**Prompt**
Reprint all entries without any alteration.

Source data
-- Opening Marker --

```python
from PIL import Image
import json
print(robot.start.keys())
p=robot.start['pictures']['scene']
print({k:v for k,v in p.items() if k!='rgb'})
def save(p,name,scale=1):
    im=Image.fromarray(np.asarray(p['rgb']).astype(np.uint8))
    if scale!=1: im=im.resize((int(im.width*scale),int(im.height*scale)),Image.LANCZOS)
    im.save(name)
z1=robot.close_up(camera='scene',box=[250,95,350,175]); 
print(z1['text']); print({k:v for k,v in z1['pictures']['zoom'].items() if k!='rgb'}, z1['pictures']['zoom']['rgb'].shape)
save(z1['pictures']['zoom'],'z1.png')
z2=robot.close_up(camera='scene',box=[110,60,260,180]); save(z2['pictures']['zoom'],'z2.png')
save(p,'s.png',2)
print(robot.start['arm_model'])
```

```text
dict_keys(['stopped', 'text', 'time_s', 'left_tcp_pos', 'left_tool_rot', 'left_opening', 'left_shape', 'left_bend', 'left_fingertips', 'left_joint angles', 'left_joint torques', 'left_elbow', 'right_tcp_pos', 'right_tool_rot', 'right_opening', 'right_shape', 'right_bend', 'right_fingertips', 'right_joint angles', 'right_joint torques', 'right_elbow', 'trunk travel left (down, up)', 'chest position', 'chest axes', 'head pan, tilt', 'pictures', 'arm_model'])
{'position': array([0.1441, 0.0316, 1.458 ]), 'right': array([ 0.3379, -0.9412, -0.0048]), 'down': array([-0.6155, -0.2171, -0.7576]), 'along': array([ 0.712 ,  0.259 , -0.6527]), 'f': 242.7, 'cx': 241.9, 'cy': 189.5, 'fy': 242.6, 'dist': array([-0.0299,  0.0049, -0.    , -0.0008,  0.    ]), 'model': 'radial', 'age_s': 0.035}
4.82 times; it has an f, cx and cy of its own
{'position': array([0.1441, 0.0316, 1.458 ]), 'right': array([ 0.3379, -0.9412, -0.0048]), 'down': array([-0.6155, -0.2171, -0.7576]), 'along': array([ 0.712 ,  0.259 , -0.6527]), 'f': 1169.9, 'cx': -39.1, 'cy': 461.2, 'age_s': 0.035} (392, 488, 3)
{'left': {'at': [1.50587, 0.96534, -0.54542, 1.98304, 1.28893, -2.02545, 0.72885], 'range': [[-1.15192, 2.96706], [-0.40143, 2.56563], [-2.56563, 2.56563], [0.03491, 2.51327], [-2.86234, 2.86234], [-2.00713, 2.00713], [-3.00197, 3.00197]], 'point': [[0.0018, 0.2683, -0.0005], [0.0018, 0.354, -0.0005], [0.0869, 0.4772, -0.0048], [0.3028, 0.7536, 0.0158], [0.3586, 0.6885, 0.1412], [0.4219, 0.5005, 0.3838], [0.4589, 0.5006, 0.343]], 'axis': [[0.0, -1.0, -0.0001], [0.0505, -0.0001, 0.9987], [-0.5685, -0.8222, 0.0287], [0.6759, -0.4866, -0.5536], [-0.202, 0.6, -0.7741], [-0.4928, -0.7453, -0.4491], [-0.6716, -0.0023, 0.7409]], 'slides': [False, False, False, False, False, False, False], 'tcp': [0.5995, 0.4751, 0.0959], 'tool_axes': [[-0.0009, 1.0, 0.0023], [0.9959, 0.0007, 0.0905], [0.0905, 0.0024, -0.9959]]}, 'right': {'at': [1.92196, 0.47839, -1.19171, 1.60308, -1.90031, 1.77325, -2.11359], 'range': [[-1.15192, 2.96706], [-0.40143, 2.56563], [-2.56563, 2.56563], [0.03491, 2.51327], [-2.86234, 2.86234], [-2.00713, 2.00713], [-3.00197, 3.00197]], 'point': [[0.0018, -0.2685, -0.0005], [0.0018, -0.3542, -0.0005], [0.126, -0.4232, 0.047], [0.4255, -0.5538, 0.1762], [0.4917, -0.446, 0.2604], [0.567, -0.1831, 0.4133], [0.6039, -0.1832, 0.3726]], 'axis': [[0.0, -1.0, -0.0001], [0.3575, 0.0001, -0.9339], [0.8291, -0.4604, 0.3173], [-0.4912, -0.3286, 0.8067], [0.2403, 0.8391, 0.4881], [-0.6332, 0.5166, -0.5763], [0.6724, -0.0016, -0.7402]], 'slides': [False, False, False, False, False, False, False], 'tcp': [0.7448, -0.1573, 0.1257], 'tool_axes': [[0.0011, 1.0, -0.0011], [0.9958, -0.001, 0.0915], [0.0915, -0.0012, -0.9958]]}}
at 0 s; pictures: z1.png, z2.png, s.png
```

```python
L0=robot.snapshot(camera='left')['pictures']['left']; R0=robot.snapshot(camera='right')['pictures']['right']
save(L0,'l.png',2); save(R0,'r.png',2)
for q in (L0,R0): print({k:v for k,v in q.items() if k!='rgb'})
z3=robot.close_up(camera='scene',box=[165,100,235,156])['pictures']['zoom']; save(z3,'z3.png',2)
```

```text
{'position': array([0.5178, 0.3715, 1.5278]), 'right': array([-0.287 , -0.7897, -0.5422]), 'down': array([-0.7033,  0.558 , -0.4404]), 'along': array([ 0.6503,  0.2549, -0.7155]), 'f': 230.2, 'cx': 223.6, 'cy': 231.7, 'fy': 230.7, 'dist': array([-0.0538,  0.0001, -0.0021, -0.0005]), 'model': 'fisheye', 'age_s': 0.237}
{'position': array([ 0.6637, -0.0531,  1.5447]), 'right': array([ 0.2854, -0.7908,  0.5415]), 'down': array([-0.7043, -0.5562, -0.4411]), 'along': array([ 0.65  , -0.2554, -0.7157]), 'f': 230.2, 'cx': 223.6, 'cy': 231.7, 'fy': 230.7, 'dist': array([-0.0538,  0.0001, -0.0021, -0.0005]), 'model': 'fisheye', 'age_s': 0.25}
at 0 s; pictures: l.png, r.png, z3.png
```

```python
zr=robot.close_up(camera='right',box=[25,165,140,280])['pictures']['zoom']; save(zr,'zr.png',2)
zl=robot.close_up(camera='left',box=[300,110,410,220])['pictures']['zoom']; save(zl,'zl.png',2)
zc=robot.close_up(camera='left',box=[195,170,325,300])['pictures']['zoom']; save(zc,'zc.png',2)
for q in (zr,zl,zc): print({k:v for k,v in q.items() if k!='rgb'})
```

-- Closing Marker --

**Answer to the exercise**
```python
from PIL import Image
import json
print(robot.start.keys())
p=robot.start['pictures']['scene']
print({k:v for k,v in p.items() if k!='rgb'})
def save(p,name,scale=1):
    im=Image.fromarray(np.asarray(p['rgb']).astype(np.uint8))
    if scale!=1: im=im.resize((int(im.width*scale),int(im.height*scale)),Image.LANCZOS)
    im.save(name)
z1=robot.close_up(camera='scene',box=[250,95,350,175]); 
print(z1['text']); print({k:v for k,v in z1['pictures']['zoom'].items() if k!='rgb'}, z1['pictures']['zoom']['rgb'].shape)
save(z1['pictures']['zoom'],'z1.png')
z2=robot.close_up(camera='scene',box=[110,60,260,180]); save(z2['pictures']['zoom'],'z2.png')
save(p,'s.png',2)
print(robot.start['arm_model'])
```

```text
dict_keys(['stopped', 'text', 'time_s', 'left_tcp_pos', 'left_tool_rot', 'left_opening', 'left_shape', 'left_bend', 'left_fingertips', 'left_joint angles', 'left_joint torques', 'left_elbow', 'right_tcp_pos', 'right_tool_rot', 'right_opening', 'right_shape', 'right_bend', 'right_fingertips', 'right_joint angles', 'right_joint torques', 'right_elbow', 'trunk travel left (down, up)', 'chest position', 'chest axes', 'head pan, tilt', 'pictures', 'arm_model'])
{'position': array([0.1441, 0.0316, 1.458 ]), 'right': array([ 0.3379, -0.9412, -0.0048]), 'down': array([-0.6155, -0.2171, -0.7576]), 'along': array([ 0.712 ,  0.259 , -0.6527]), 'f': 242.7, 'cx': 241.9, 'cy': 189.5, 'fy': 242.6, 'dist': array([-0.0299,  0.0049, -0.    , -0.0008,  0.    ]), 'model': 'radial', 'age_s': 0.035}
4.82 times; it has an f, cx and cy of its own
{'position': array([0.1441, 0.0316, 1.458 ]), 'right': array([ 0.3379, -0.9412, -0.0048]), 'down': array([-0.6155, -0.2171, -0.7576]), 'along': array([ 0.712 ,  0.259 , -0.6527]), 'f': 1169.9, 'cx': -39.1, 'cy': 461.2, 'age_s': 0.035} (392, 488, 3)
{'left': {'at': [1.50587, 0.96534, -0.54542, 1.98304, 1.28893, -2.02545, 0.72885], 'range': [[-1.15192, 2.96706], [-0.40143, 2.56563], [-2.56563, 2.56563], [0.03491, 2.51327], [-2.86234, 2.86234], [-2.00713, 2.00713], [-3.00197, 3.00197]], 'point': [[0.0018, 0.2683, -0.0005], [0.0018, 0.354, -0.0005], [0.0869, 0.4772, -0.0048], [0.3028, 0.7536, 0.0158], [0.3586, 0.6885, 0.1412], [0.4219, 0.5005, 0.3838], [0.4589, 0.5006, 0.343]], 'axis': [[0.0, -1.0, -0.0001], [0.0505, -0.0001, 0.9987], [-0.5685, -0.8222, 0.0287], [0.6759, -0.4866, -0.5536], [-0.202, 0.6, -0.7741], [-0.4928, -0.7453, -0.4491], [-0.6716, -0.0023, 0.7409]], 'slides': [False, False, False, False, False, False, False], 'tcp': [0.5995, 0.4751, 0.0959], 'tool_axes': [[-0.0009, 1.0, 0.0023], [0.9959, 0.0007, 0.0905], [0.0905, 0.0024, -0.9959]]}, 'right': {'at': [1.92196, 0.47839, -1.19171, 1.60308, -1.90031, 1.77325, -2.11359], 'range': [[-1.15192, 2.96706], [-0.40143, 2.56563], [-2.56563, 2.56563], [0.03491, 2.51327], [-2.86234, 2.86234], [-2.00713, 2.00713], [-3.00197, 3.00197]], 'point': [[0.0018, -0.2685, -0.0005], [0.0018, -0.3542, -0.0005], [0.126, -0.4232, 0.047], [0.4255, -0.5538, 0.1762], [0.4917, -0.446, 0.2604], [0.567, -0.1831, 0.4133], [0.6039, -0.1832, 0.3726]], 'axis': [[0.0, -1.0, -0.0001], [0.3575, 0.0001, -0.9339], [0.8291, -0.4604, 0.3173], [-0.4912, -0.3286, 0.8067], [0.2403, 0.8391, 0.4881], [-0.6332, 0.5166, -0.5763], [0.6724, -0.0016, -0.7402]], 'slides': [False, False, False, False, False, False, False], 'tcp': [0.7448, -0.1573, 0.1257], 'tool_axes': [[0.0011, 1.0, -0.0011], [0.9958, -0.001, 0.0915], [0.0915, -0.0012, -0.9958]]}}
at 0 s; pictures: z1.png, z2.png, s.png
```

```python
L0=robot.snapshot(camera='left')['pictures']['left']; R0=robot.snapshot(camera='right')['pictures']['right']
save(L0,'l.png',2); save(R0,'r.png',2)
for q in (L0,R0): print({k:v for k,v in q.items() if k!='rgb'})
z3=robot.close_up(camera='scene',box=[165,100,235,156])['pictures']['zoom']; save(z3,'z3.png',2)
```

```text
{'position': array([0.5178, 0.3715, 1.5278]), 'right': array([-0.287 , -0.7897, -0.5422]), 'down': array([-0.7033,  0.558 , -0.4404]), 'along': array([ 0.6503,  0.2549, -0.7155]), 'f': 230.2, 'cx': 223.6, 'cy': 231.7, 'fy': 230.7, 'dist': array([-0.0538,  0.0001, -0.0021, -0.0005]), 'model': 'fisheye', 'age_s': 0.237}
{'position': array([ 0.6637, -0.0531,  1.5447]), 'right': array([ 0.2854, -0.7908,  0.5415]), 'down': array([-0.7043, -0.5562, -0.4411]), 'along': array([ 0.65  , -0.2554, -0.7157]), 'f': 230.2, 'cx': 223.6, 'cy': 231.7, 'fy': 230.7, 'dist': array([-0.0538,  0.0001, -0.0021, -0.0005]), 'model': 'fisheye', 'age_s': 0.25}
at 0 s; pictures: l.png, r.png, z3.png
```

```python
zr=robot.close_up(camera='right',box=[25,165,140,280])['pictures']['zoom']; save(zr,'zr.png',2)
zl=robot.close_up(camera='left',box=[300,110,410,220])['pictures']['zoom']; save(zl,'zl.png',2)
zc=robot.close_up(camera='left',box=[195,170,325,300])['pictures']['zoom']; save(zc,'zc.png',2)
for q in (zr,zl,zc): print({k:v for k,v in q.items() if k!='rgb'})
```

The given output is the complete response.